The answer crouched on the floor, radiating equal parts resolve, desperation, and helpless rage. Shoulders bunched and face ghostly beneath his usually-swarthy tan, Cole looked ready to kill the very concept of heart failure.
Keeping his eyes on Lissa, Cole snapped, “Find the nitro, Rhea. He always has the pills.” The sharp command pulled Rhea from her stupor, and Cole’s sister-in-law joined him on the hardwood. Feeling her way, she checked the pockets of Kent’s khakis, one by one.
Nothing.
The woman on the line calmly explained that the nearest hospital was Boulder Community, over forty minutes away. Numb, Lissa stared at Cole’s systematic pressing and Rhea’s frantic pat down. “Should we drive to meet the ambulance?”

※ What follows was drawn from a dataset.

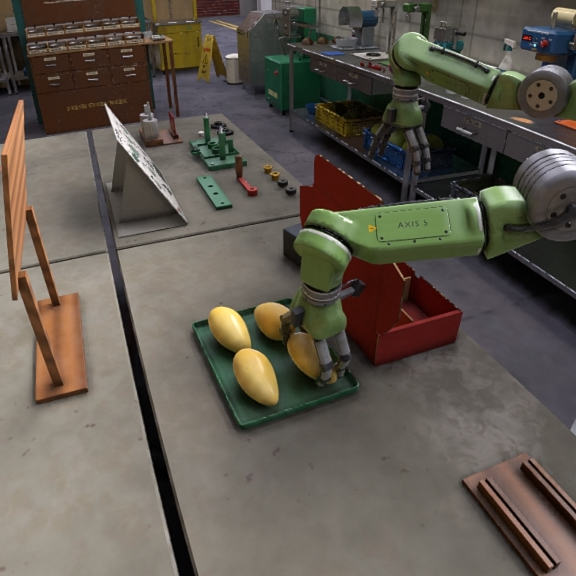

“No, ma’am,” came a polite reply. “If at all possible, continue CPR until help arrives. You can try to cool him down to reduce his metabolic rate and oxygen requirements, but don’t get him wet.” She explained that moisture on the skin would make shocking the heart extremely risky due to the possibility of electrical arcing.
“Cole,” Lissa began, her voice steadier than she’d expected, “the ambulance is on the way.” Keep going. No need to emphasize a wait that felt like a lifetime.
“Rhea,” she went on, “we need ice packs, frozen vegetables, whatever. Wrap them in towels and pile them on. Don’t dampen his skin.”
Trevor’s wife looked up slowly, posture loose, gape vacant and aimless. Initially Lissa thought the woman had misunderstood, but suddenly Rhea lurched upward and spun toward the freezer.
Lissa remained on the line. The dispatcher didn’t have a magical solution—only stay the course and keep oxygen flowing through Kent’s body—but Lissa felt more useful with the phone against her ear.